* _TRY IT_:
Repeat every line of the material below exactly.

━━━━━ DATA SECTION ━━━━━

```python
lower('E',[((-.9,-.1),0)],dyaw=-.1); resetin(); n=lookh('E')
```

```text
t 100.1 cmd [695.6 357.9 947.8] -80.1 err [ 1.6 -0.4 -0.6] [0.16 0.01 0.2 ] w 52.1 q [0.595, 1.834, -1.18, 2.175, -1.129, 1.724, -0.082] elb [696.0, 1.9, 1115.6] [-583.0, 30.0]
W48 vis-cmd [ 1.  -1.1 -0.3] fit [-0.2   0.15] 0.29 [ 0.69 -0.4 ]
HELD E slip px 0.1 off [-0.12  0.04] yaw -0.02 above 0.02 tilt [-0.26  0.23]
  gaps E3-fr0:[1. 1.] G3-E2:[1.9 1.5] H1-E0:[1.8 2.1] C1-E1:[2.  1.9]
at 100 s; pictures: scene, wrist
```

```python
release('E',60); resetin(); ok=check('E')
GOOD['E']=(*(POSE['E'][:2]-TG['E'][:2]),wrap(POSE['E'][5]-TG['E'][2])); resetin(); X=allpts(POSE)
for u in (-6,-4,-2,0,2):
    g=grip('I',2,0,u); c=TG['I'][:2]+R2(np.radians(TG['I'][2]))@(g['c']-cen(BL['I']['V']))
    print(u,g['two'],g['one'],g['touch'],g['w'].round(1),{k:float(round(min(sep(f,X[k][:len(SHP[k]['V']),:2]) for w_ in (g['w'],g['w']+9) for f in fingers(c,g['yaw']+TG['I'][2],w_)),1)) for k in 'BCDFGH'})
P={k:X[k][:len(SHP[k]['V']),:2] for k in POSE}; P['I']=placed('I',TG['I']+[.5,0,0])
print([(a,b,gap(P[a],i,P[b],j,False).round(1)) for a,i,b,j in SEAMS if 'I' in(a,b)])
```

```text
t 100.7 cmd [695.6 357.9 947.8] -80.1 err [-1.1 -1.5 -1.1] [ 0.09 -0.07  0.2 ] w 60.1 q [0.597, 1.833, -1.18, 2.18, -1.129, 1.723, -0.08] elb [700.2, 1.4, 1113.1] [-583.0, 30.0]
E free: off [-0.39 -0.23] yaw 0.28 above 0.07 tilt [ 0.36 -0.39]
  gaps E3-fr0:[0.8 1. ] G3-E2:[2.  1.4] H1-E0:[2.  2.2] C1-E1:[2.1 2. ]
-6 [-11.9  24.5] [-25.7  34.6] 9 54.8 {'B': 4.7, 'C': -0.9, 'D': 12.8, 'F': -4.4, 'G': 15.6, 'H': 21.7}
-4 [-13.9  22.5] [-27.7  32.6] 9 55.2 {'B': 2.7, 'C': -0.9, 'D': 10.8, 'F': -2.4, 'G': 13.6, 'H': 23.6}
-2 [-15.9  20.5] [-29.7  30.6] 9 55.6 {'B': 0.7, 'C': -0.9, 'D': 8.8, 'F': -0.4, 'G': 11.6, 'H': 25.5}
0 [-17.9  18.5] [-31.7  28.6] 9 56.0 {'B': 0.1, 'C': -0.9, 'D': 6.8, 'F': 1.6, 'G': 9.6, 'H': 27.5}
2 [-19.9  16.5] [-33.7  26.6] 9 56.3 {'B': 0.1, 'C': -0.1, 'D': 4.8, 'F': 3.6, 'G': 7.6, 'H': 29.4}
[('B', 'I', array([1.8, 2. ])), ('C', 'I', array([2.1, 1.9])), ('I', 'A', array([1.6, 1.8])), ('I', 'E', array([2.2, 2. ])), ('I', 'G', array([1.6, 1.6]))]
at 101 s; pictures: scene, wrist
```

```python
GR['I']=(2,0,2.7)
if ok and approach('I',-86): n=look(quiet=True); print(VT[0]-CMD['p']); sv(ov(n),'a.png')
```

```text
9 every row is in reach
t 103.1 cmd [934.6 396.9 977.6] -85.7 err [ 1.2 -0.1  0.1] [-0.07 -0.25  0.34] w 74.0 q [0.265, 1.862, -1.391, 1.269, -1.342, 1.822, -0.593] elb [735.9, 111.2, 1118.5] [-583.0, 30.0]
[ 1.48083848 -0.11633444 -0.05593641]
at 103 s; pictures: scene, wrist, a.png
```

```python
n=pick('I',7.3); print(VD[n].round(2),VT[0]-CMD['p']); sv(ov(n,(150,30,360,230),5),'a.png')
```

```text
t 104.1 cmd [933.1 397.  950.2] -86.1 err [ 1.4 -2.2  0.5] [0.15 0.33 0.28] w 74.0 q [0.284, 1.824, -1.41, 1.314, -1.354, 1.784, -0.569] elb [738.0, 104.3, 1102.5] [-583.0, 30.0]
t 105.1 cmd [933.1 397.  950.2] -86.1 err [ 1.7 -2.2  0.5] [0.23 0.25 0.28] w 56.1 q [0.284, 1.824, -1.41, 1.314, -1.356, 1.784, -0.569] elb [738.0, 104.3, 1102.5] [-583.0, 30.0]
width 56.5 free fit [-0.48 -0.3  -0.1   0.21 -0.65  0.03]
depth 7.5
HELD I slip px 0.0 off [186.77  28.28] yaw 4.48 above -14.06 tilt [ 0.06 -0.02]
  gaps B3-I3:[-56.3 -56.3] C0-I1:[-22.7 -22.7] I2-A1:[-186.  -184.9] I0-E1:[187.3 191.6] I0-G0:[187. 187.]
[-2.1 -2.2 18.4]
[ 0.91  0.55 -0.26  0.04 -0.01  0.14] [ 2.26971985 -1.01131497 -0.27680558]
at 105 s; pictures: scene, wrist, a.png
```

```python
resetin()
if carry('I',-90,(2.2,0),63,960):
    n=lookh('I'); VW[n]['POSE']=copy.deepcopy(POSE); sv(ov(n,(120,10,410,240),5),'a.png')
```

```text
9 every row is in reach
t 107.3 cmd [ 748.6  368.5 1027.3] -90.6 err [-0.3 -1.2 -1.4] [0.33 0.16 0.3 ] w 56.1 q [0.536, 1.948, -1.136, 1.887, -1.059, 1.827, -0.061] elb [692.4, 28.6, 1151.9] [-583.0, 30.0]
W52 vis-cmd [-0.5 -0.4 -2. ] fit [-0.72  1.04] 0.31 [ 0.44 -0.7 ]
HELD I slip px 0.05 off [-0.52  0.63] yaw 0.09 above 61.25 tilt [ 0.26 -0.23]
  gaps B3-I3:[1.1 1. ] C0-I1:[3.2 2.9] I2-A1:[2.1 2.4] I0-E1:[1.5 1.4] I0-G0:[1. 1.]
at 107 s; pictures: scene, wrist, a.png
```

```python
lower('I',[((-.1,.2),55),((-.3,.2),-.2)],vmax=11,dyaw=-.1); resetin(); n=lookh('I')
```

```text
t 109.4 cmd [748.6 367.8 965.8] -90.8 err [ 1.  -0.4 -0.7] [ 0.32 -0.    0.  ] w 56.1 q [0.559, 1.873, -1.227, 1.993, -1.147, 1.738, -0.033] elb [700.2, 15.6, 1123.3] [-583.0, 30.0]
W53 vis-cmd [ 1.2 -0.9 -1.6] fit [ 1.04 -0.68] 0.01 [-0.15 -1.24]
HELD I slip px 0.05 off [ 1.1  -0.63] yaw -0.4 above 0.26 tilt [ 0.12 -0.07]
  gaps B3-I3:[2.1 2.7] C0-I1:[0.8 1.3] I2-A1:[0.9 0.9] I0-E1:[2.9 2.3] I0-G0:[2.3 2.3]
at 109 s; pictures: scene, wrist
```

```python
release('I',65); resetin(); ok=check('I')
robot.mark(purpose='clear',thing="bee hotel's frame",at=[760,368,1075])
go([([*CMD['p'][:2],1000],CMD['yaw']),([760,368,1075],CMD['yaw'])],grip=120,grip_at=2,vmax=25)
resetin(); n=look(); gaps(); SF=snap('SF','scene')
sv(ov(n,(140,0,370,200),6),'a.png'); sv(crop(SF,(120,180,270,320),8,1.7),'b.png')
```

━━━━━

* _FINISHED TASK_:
```python
lower('E',[((-.9,-.1),0)],dyaw=-.1); resetin(); n=lookh('E')
```

```text
t 100.1 cmd [695.6 357.9 947.8] -80.1 err [ 1.6 -0.4 -0.6] [0.16 0.01 0.2 ] w 52.1 q [0.595, 1.834, -1.18, 2.175, -1.129, 1.724, -0.082] elb [696.0, 1.9, 1115.6] [-583.0, 30.0]
W48 vis-cmd [ 1.  -1.1 -0.3] fit [-0.2   0.15] 0.29 [ 0.69 -0.4 ]
HELD E slip px 0.1 off [-0.12  0.04] yaw -0.02 above 0.02 tilt [-0.26  0.23]
  gaps E3-fr0:[1. 1.] G3-E2:[1.9 1.5] H1-E0:[1.8 2.1] C1-E1:[2.  1.9]
at 100 s; pictures: scene, wrist
```

```python
release('E',60); resetin(); ok=check('E')
GOOD['E']=(*(POSE['E'][:2]-TG['E'][:2]),wrap(POSE['E'][5]-TG['E'][2])); resetin(); X=allpts(POSE)
for u in (-6,-4,-2,0,2):
    g=grip('I',2,0,u); c=TG['I'][:2]+R2(np.radians(TG['I'][2]))@(g['c']-cen(BL['I']['V']))
    print(u,g['two'],g['one'],g['touch'],g['w'].round(1),{k:float(round(min(sep(f,X[k][:len(SHP[k]['V']),:2]) for w_ in (g['w'],g['w']+9) for f in fingers(c,g['yaw']+TG['I'][2],w_)),1)) for k in 'BCDFGH'})
P={k:X[k][:len(SHP[k]['V']),:2] for k in POSE}; P['I']=placed('I',TG['I']+[.5,0,0])
print([(a,b,gap(P[a],i,P[b],j,False).round(1)) for a,i,b,j in SEAMS if 'I' in(a,b)])
```

```text
t 100.7 cmd [695.6 357.9 947.8] -80.1 err [-1.1 -1.5 -1.1] [ 0.09 -0.07  0.2 ] w 60.1 q [0.597, 1.833, -1.18, 2.18, -1.129, 1.723, -0.08] elb [700.2, 1.4, 1113.1] [-583.0, 30.0]
E free: off [-0.39 -0.23] yaw 0.28 above 0.07 tilt [ 0.36 -0.39]
  gaps E3-fr0:[0.8 1. ] G3-E2:[2.  1.4] H1-E0:[2.  2.2] C1-E1:[2.1 2. ]
-6 [-11.9  24.5] [-25.7  34.6] 9 54.8 {'B': 4.7, 'C': -0.9, 'D': 12.8, 'F': -4.4, 'G': 15.6, 'H': 21.7}
-4 [-13.9  22.5] [-27.7  32.6] 9 55.2 {'B': 2.7, 'C': -0.9, 'D': 10.8, 'F': -2.4, 'G': 13.6, 'H': 23.6}
-2 [-15.9  20.5] [-29.7  30.6] 9 55.6 {'B': 0.7, 'C': -0.9, 'D': 8.8, 'F': -0.4, 'G': 11.6, 'H': 25.5}
0 [-17.9  18.5] [-31.7  28.6] 9 56.0 {'B': 0.1, 'C': -0.9, 'D': 6.8, 'F': 1.6, 'G': 9.6, 'H': 27.5}
2 [-19.9  16.5] [-33.7  26.6] 9 56.3 {'B': 0.1, 'C': -0.1, 'D': 4.8, 'F': 3.6, 'G': 7.6, 'H': 29.4}
[('B', 'I', array([1.8, 2. ])), ('C', 'I', array([2.1, 1.9])), ('I', 'A', array([1.6, 1.8])), ('I', 'E', array([2.2, 2. ])), ('I', 'G', array([1.6, 1.6]))]
at 101 s; pictures: scene, wrist
```

```python
GR['I']=(2,0,2.7)
if ok and approach('I',-86): n=look(quiet=True); print(VT[0]-CMD['p']); sv(ov(n),'a.png')
```

```text
9 every row is in reach
t 103.1 cmd [934.6 396.9 977.6] -85.7 err [ 1.2 -0.1  0.1] [-0.07 -0.25  0.34] w 74.0 q [0.265, 1.862, -1.391, 1.269, -1.342, 1.822, -0.593] elb [735.9, 111.2, 1118.5] [-583.0, 30.0]
[ 1.48083848 -0.11633444 -0.05593641]
at 103 s; pictures: scene, wrist, a.png
```

```python
n=pick('I',7.3); print(VD[n].round(2),VT[0]-CMD['p']); sv(ov(n,(150,30,360,230),5),'a.png')
```

```text
t 104.1 cmd [933.1 397.  950.2] -86.1 err [ 1.4 -2.2  0.5] [0.15 0.33 0.28] w 74.0 q [0.284, 1.824, -1.41, 1.314, -1.354, 1.784, -0.569] elb [738.0, 104.3, 1102.5] [-583.0, 30.0]
t 105.1 cmd [933.1 397.  950.2] -86.1 err [ 1.7 -2.2  0.5] [0.23 0.25 0.28] w 56.1 q [0.284, 1.824, -1.41, 1.314, -1.356, 1.784, -0.569] elb [738.0, 104.3, 1102.5] [-583.0, 30.0]
width 56.5 free fit [-0.48 -0.3  -0.1   0.21 -0.65  0.03]
depth 7.5
HELD I slip px 0.0 off [186.77  28.28] yaw 4.48 above -14.06 tilt [ 0.06 -0.02]
  gaps B3-I3:[-56.3 -56.3] C0-I1:[-22.7 -22.7] I2-A1:[-186.  -184.9] I0-E1:[187.3 191.6] I0-G0:[187. 187.]
[-2.1 -2.2 18.4]
[ 0.91  0.55 -0.26  0.04 -0.01  0.14] [ 2.26971985 -1.01131497 -0.27680558]
at 105 s; pictures: scene, wrist, a.png
```

```python
resetin()
if carry('I',-90,(2.2,0),63,960):
    n=lookh('I'); VW[n]['POSE']=copy.deepcopy(POSE); sv(ov(n,(120,10,410,240),5),'a.png')
```

```text
9 every row is in reach
t 107.3 cmd [ 748.6  368.5 1027.3] -90.6 err [-0.3 -1.2 -1.4] [0.33 0.16 0.3 ] w 56.1 q [0.536, 1.948, -1.136, 1.887, -1.059, 1.827, -0.061] elb [692.4, 28.6, 1151.9] [-583.0, 30.0]
W52 vis-cmd [-0.5 -0.4 -2. ] fit [-0.72  1.04] 0.31 [ 0.44 -0.7 ]
HELD I slip px 0.05 off [-0.52  0.63] yaw 0.09 above 61.25 tilt [ 0.26 -0.23]
  gaps B3-I3:[1.1 1. ] C0-I1:[3.2 2.9] I2-A1:[2.1 2.4] I0-E1:[1.5 1.4] I0-G0:[1. 1.]
at 107 s; pictures: scene, wrist, a.png
```

```python
lower('I',[((-.1,.2),55),((-.3,.2),-.2)],vmax=11,dyaw=-.1); resetin(); n=lookh('I')
```

```text
t 109.4 cmd [748.6 367.8 965.8] -90.8 err [ 1.  -0.4 -0.7] [ 0.32 -0.    0.  ] w 56.1 q [0.559, 1.873, -1.227, 1.993, -1.147, 1.738, -0.033] elb [700.2, 15.6, 1123.3] [-583.0, 30.0]
W53 vis-cmd [ 1.2 -0.9 -1.6] fit [ 1.04 -0.68] 0.01 [-0.15 -1.24]
HELD I slip px 0.05 off [ 1.1  -0.63] yaw -0.4 above 0.26 tilt [ 0.12 -0.07]
  gaps B3-I3:[2.1 2.7] C0-I1:[0.8 1.3] I2-A1:[0.9 0.9] I0-E1:[2.9 2.3] I0-G0:[2.3 2.3]
at 109 s; pictures: scene, wrist
```

```python
release('I',65); resetin(); ok=check('I')
robot.mark(purpose='clear',thing="bee hotel's frame",at=[760,368,1075])
go([([*CMD['p'][:2],1000],CMD['yaw']),([760,368,1075],CMD['yaw'])],grip=120,grip_at=2,vmax=25)
resetin(); n=look(); gaps(); SF=snap('SF','scene')
sv(ov(n,(140,0,370,200),6),'a.png'); sv(crop(SF,(120,180,270,320),8,1.7),'b.png')
```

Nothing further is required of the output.